This account of the Nixon foreign policy is far better than Walter Isaacson's or Robert Dallek's. Hersh shows in detail how in July 1968 Nixon and Kissinger told President Thieu of South Vietnam to reject US calls to begin participating in peace talks. In doing so, they broke the US law against private citizens conducting diplomatic negotiations.
Throughout 1968, Nixon campaigned on a platform of ending the war, yet then escalated the war. Nixon and Kissinger always opposed unilateral withdrawal. They aimed to continue the US aggression against Vietnam until victory could be achieved. When they talked of an `honourable settlement', they meant one that achieved all the USA's aggressive war aims. More US soldiers would have to die so that the earlier deaths would not have been in vain, which, absurdly, equates to saving the dead.

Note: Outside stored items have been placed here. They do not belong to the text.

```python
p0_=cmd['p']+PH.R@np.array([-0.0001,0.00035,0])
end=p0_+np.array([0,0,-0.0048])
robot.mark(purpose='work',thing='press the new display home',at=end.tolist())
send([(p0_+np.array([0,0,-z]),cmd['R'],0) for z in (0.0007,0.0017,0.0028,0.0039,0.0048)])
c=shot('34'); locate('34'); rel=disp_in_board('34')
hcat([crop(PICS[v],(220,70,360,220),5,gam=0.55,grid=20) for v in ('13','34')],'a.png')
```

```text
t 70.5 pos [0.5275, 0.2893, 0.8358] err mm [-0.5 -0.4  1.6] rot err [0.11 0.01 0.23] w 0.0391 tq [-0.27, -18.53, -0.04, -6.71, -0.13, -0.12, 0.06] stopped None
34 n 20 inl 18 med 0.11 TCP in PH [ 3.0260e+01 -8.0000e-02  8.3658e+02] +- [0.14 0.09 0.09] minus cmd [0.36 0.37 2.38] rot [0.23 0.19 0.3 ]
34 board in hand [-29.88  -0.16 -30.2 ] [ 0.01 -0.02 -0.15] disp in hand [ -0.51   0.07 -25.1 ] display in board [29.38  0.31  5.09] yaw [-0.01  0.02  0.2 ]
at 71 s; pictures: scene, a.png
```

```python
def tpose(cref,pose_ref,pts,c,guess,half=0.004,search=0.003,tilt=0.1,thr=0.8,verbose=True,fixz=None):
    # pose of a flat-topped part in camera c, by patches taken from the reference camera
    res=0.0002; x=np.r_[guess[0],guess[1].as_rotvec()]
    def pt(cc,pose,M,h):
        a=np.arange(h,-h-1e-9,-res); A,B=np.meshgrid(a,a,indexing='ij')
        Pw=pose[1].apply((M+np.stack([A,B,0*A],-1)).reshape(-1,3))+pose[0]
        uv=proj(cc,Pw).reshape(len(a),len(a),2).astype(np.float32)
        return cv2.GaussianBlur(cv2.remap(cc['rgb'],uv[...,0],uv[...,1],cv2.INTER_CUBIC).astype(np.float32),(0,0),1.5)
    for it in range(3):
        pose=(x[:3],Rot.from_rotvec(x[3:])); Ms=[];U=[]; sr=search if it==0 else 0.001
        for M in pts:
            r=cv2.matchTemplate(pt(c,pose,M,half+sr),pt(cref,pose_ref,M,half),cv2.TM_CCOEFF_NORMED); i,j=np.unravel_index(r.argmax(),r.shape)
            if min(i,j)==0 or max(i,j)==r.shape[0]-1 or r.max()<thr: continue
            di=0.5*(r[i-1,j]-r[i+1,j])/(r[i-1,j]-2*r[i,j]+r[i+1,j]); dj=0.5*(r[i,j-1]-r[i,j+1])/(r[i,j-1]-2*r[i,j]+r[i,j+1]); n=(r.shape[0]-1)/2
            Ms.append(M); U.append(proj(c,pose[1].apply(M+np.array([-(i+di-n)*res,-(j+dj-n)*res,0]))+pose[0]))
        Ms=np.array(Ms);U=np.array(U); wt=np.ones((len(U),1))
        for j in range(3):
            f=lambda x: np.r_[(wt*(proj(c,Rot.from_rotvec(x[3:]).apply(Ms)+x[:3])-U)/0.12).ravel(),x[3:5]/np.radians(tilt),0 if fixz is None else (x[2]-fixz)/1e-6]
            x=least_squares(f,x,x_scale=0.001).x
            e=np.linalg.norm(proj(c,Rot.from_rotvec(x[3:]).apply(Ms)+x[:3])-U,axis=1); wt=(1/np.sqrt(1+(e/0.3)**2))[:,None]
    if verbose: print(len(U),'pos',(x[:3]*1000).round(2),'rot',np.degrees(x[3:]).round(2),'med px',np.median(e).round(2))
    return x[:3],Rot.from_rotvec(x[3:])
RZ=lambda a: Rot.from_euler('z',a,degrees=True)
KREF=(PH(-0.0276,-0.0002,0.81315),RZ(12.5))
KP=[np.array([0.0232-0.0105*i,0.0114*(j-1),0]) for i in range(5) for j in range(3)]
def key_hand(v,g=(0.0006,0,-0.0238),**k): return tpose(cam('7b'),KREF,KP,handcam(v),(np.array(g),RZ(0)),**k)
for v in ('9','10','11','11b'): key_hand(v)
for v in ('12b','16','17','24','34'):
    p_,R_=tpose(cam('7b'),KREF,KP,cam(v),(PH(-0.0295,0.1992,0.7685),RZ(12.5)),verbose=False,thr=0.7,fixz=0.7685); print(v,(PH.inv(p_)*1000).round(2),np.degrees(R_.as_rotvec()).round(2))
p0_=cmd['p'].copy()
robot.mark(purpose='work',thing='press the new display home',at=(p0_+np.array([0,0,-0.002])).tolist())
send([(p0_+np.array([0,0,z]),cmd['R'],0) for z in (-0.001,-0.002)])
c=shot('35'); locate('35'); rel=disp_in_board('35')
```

Nixon and Kissinger cruelly indulged in sunshine talk about the war, promising the American people that one last push, one more invasion, would bring victory. But the truth was that the USA had lost. There was no alternative to withdrawal: their only choice was whether to end the war swiftly, or end it a bit later after killing yet more Vietnamese and having even more American soldiers killed pointlessly (20,000 were killed under Nixon).
Nixon and Kissinger never grasped that a quick exit from Vietnam would have helped, not undermined, US credibility. They never asked other governments what they thought about a speedy exit. Détente was just a cynical device to try to divide Vietnam from its allies, and it failed.
Nixon and Kissinger's policy towards Vietnam was a disaster, killing thousands of Americans, Vietnamese and Cambodians. They claimed that their policies were realistic and intelligent, but neither could see that the Vietnamese people were justly fighting for their national liberation. Nixon and Kissinger were not tragic, flawed heroes but despicable war criminals.